Их неспособность исключается моментально. Они оба более чем достаточно
сообразительны. Любой мог бы научиться отлаживать мотоцикл за полтора часа, если
бы приложил сюда ум и энергию, а сбереженными деньгами, энергией и отсутствием
всяких задержек им за эти усилия отплатилось бы стократно. И они это
знают. А может, и нет. Трудно сказать. Я никогда не задаю им таких
вопросов. Лучше просто смириться.
Но помню, как-то раз перед баром в Сэвидже, Миннесота, на просто
испепеляющей жаре я чуть было не сорвался. Мы просидели там где-то около часа, а
когда вышли, машины так раскалились, что на них едва можно было сесть. Я уже
завелся и готов ехать, а Джон еще давит на дрочило. Бензином воняет так, будто
рядом нефтебаза -- я говорю ему об этом, думая, что он и так поймет: перекачал.

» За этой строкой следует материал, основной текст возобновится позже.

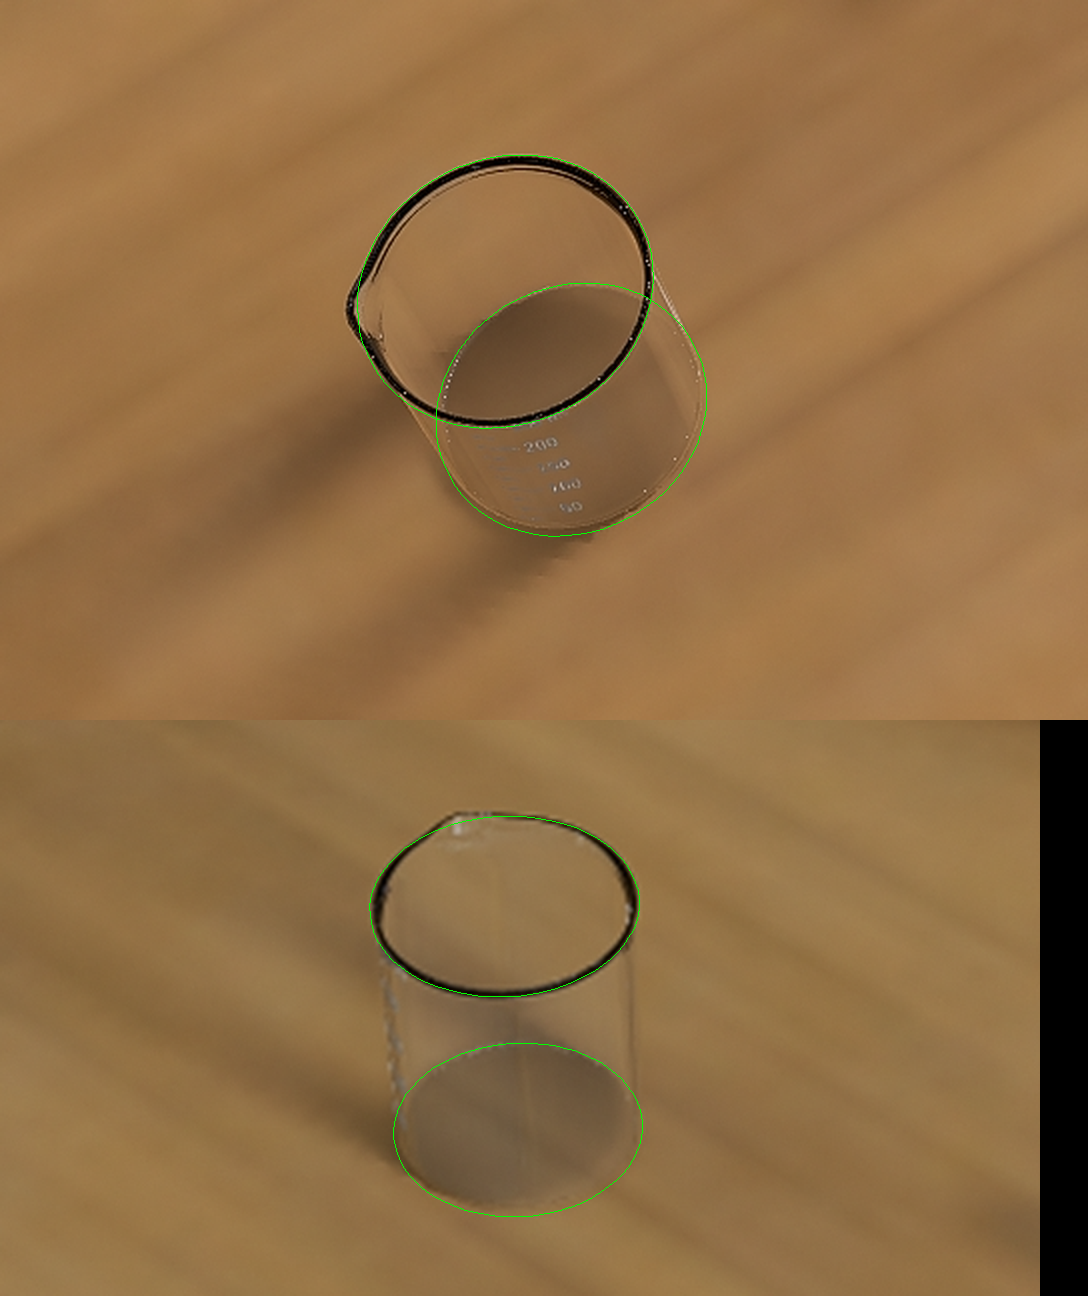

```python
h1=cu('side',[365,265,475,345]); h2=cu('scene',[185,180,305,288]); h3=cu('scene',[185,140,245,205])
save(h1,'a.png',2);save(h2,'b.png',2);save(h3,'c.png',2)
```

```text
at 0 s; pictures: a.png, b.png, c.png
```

-- Да, я тоже чувствую, -- отвечает он и продолжает качать. Все качает,
качает, качает и качает, я уже не знаю, как еще ему сказать. Наконец, сам
заводится уже по-настоящему, по лицу катится пот, сил жать на педаль больше нет,
поэтому я предлагаю ему вытащить свечи и просушить их, проветрить цилиндры, а мы
пока сходим и возьмем еще по пивку.
О, Бог ты мой, нет! Он не хочет влазить во все это.
-- Во что -- «в это»?
-- Ну, доставать инструменты там и все такое... Чего ради ему не заводиться?
Совершенно новая машина, а я все делаю по инструкциям. Смотри -- подсосо на
полную, как говорится.
-- Подсос на полную?
-- Так в инструкции написано.
-- Так то ж когда холодно!
-- Но мы же там всего каких-то полчаса просидели, -- недоумевает он.
Ну, это меня совсем...
-- Сегодня жарко, Джон, -- говорю я. -- А им надо остывать дольше даже в
мороз.
Он чешет голову:
-- А почему тогда об этом в инструкции не пишут?
Он закрывает воздухан, и мотоцикл заводится со второго качка.
-- Так вот в чем дело, наверное, -- радостно говорит он.
На следующий день мы проезжали мимо того же самого места, и история
повторилась. Но я был полон решимости не произносить ни слова, и когда моя жена
попросила сходить и помочь ему, я покачал головой. Я сказал ей, что пока он
действительно глубоко свою нужду не прочувствует, любую помощь он будет просто
отвергать. Поэтому мы отошли в сторону, сели в тенечке и стали ждать.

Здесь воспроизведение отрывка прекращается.